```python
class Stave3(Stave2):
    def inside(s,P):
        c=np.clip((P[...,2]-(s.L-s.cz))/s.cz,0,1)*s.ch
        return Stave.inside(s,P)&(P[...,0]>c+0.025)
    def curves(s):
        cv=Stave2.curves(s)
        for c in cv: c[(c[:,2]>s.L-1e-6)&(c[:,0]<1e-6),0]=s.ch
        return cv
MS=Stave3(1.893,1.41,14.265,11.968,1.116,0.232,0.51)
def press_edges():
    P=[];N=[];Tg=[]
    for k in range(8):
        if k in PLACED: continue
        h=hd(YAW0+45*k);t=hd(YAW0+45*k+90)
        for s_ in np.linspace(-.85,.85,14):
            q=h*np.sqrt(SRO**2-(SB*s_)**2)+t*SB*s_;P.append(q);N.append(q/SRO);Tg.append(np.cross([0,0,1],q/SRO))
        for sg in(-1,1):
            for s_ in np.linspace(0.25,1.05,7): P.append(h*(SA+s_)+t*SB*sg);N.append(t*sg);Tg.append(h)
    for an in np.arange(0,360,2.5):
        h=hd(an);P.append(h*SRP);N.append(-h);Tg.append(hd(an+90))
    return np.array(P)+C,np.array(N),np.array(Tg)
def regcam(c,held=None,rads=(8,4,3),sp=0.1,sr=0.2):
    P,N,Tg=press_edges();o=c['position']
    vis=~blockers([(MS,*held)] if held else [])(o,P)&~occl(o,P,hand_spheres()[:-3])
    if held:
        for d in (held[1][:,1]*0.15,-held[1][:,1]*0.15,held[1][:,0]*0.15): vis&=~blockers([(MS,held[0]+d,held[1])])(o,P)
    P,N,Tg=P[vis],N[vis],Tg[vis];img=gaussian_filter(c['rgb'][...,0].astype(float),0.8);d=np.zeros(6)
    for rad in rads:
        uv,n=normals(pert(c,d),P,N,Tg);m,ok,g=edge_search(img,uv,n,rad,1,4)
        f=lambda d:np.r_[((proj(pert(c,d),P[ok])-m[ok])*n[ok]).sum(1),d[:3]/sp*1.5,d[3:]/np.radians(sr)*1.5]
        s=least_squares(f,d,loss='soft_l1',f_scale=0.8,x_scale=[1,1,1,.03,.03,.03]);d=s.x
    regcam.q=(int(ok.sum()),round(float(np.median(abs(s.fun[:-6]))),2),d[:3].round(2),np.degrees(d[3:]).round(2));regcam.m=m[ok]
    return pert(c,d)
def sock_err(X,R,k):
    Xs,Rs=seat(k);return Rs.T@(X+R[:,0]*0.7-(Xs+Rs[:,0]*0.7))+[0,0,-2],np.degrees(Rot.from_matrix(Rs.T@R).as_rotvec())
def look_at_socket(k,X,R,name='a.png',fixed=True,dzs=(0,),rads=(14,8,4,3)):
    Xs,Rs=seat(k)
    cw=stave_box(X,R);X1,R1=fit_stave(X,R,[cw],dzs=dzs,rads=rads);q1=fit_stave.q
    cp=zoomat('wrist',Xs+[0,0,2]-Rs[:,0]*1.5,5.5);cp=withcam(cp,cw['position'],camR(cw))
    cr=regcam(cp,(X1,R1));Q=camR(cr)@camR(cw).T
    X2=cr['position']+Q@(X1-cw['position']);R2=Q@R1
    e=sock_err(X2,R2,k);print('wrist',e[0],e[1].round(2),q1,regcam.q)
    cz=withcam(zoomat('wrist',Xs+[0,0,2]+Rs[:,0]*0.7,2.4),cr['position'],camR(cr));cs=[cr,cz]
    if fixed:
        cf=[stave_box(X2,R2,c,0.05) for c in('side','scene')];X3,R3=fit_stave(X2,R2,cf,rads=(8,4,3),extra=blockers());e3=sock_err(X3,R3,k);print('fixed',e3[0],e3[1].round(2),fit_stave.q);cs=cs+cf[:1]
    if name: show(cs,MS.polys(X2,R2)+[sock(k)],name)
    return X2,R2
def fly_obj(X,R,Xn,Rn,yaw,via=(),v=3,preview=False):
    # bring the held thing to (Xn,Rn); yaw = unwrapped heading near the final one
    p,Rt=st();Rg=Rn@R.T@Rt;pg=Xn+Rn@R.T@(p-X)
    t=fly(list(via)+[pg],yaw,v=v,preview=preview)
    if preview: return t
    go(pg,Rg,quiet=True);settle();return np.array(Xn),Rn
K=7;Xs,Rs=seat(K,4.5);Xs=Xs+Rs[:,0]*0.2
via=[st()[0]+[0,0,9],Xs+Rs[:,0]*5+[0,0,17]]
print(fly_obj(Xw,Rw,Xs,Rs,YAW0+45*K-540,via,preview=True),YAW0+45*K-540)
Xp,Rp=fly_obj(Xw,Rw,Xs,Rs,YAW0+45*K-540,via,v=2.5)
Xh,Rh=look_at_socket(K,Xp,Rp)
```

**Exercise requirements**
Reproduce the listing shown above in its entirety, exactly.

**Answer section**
```python
class Stave3(Stave2):
    def inside(s,P):
        c=np.clip((P[...,2]-(s.L-s.cz))/s.cz,0,1)*s.ch
        return Stave.inside(s,P)&(P[...,0]>c+0.025)
    def curves(s):
        cv=Stave2.curves(s)
        for c in cv: c[(c[:,2]>s.L-1e-6)&(c[:,0]<1e-6),0]=s.ch
        return cv
MS=Stave3(1.893,1.41,14.265,11.968,1.116,0.232,0.51)
def press_edges():
    P=[];N=[];Tg=[]
    for k in range(8):
        if k in PLACED: continue
        h=hd(YAW0+45*k);t=hd(YAW0+45*k+90)
        for s_ in np.linspace(-.85,.85,14):
            q=h*np.sqrt(SRO**2-(SB*s_)**2)+t*SB*s_;P.append(q);N.append(q/SRO);Tg.append(np.cross([0,0,1],q/SRO))
        for sg in(-1,1):
            for s_ in np.linspace(0.25,1.05,7): P.append(h*(SA+s_)+t*SB*sg);N.append(t*sg);Tg.append(h)
    for an in np.arange(0,360,2.5):
        h=hd(an);P.append(h*SRP);N.append(-h);Tg.append(hd(an+90))
    return np.array(P)+C,np.array(N),np.array(Tg)
def regcam(c,held=None,rads=(8,4,3),sp=0.1,sr=0.2):
    P,N,Tg=press_edges();o=c['position']
    vis=~blockers([(MS,*held)] if held else [])(o,P)&~occl(o,P,hand_spheres()[:-3])
    if held:
        for d in (held[1][:,1]*0.15,-held[1][:,1]*0.15,held[1][:,0]*0.15): vis&=~blockers([(MS,held[0]+d,held[1])])(o,P)
    P,N,Tg=P[vis],N[vis],Tg[vis];img=gaussian_filter(c['rgb'][...,0].astype(float),0.8);d=np.zeros(6)
    for rad in rads:
        uv,n=normals(pert(c,d),P,N,Tg);m,ok,g=edge_search(img,uv,n,rad,1,4)
        f=lambda d:np.r_[((proj(pert(c,d),P[ok])-m[ok])*n[ok]).sum(1),d[:3]/sp*1.5,d[3:]/np.radians(sr)*1.5]
        s=least_squares(f,d,loss='soft_l1',f_scale=0.8,x_scale=[1,1,1,.03,.03,.03]);d=s.x
    regcam.q=(int(ok.sum()),round(float(np.median(abs(s.fun[:-6]))),2),d[:3].round(2),np.degrees(d[3:]).round(2));regcam.m=m[ok]
    return pert(c,d)
def sock_err(X,R,k):
    Xs,Rs=seat(k);return Rs.T@(X+R[:,0]*0.7-(Xs+Rs[:,0]*0.7))+[0,0,-2],np.degrees(Rot.from_matrix(Rs.T@R).as_rotvec())
def look_at_socket(k,X,R,name='a.png',fixed=True,dzs=(0,),rads=(14,8,4,3)):
    Xs,Rs=seat(k)
    cw=stave_box(X,R);X1,R1=fit_stave(X,R,[cw],dzs=dzs,rads=rads);q1=fit_stave.q
    cp=zoomat('wrist',Xs+[0,0,2]-Rs[:,0]*1.5,5.5);cp=withcam(cp,cw['position'],camR(cw))
    cr=regcam(cp,(X1,R1));Q=camR(cr)@camR(cw).T
    X2=cr['position']+Q@(X1-cw['position']);R2=Q@R1
    e=sock_err(X2,R2,k);print('wrist',e[0],e[1].round(2),q1,regcam.q)
    cz=withcam(zoomat('wrist',Xs+[0,0,2]+Rs[:,0]*0.7,2.4),cr['position'],camR(cr));cs=[cr,cz]
    if fixed:
        cf=[stave_box(X2,R2,c,0.05) for c in('side','scene')];X3,R3=fit_stave(X2,R2,cf,rads=(8,4,3),extra=blockers());e3=sock_err(X3,R3,k);print('fixed',e3[0],e3[1].round(2),fit_stave.q);cs=cs+cf[:1]
    if name: show(cs,MS.polys(X2,R2)+[sock(k)],name)
    return X2,R2
def fly_obj(X,R,Xn,Rn,yaw,via=(),v=3,preview=False):
    # bring the held thing to (Xn,Rn); yaw = unwrapped heading near the final one
    p,Rt=st();Rg=Rn@R.T@Rt;pg=Xn+Rn@R.T@(p-X)
    t=fly(list(via)+[pg],yaw,v=v,preview=preview)
    if preview: return t
    go(pg,Rg,quiet=True);settle();return np.array(Xn),Rn
K=7;Xs,Rs=seat(K,4.5);Xs=Xs+Rs[:,0]*0.2
via=[st()[0]+[0,0,9],Xs+Rs[:,0]*5+[0,0,17]]
print(fly_obj(Xw,Rw,Xs,Rs,YAW0+45*K-540,via,preview=True),YAW0+45*K-540)
Xp,Rp=fly_obj(Xw,Rw,Xs,Rs,YAW0+45*K-540,via,v=2.5)
Xh,Rh=look_at_socket(K,Xp,Rp)
```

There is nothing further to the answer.